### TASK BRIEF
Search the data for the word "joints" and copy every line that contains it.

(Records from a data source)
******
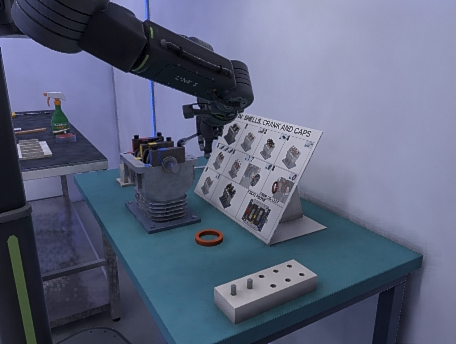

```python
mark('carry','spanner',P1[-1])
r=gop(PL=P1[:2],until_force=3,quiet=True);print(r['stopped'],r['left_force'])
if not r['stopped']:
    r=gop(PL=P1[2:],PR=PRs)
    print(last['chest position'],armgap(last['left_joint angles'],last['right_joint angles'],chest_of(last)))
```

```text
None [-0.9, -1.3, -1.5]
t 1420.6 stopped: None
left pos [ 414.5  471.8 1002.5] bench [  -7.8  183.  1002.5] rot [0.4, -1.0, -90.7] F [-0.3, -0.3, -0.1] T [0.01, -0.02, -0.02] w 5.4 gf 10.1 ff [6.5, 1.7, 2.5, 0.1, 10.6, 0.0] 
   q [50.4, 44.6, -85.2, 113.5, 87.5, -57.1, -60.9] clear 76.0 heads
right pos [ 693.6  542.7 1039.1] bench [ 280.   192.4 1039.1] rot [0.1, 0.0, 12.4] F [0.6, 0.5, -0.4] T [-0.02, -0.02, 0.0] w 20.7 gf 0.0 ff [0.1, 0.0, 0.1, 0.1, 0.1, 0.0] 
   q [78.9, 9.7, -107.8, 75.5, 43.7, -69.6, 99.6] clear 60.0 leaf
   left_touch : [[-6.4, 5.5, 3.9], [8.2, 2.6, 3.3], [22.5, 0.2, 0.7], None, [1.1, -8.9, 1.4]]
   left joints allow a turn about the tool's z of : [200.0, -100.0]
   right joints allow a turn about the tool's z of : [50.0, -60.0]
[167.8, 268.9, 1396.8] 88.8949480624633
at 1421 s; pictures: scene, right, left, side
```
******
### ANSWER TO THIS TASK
   left joints allow a turn about the tool's z of : [200.0, -100.0]
   right joints allow a turn about the tool's z of : [50.0, -60.0]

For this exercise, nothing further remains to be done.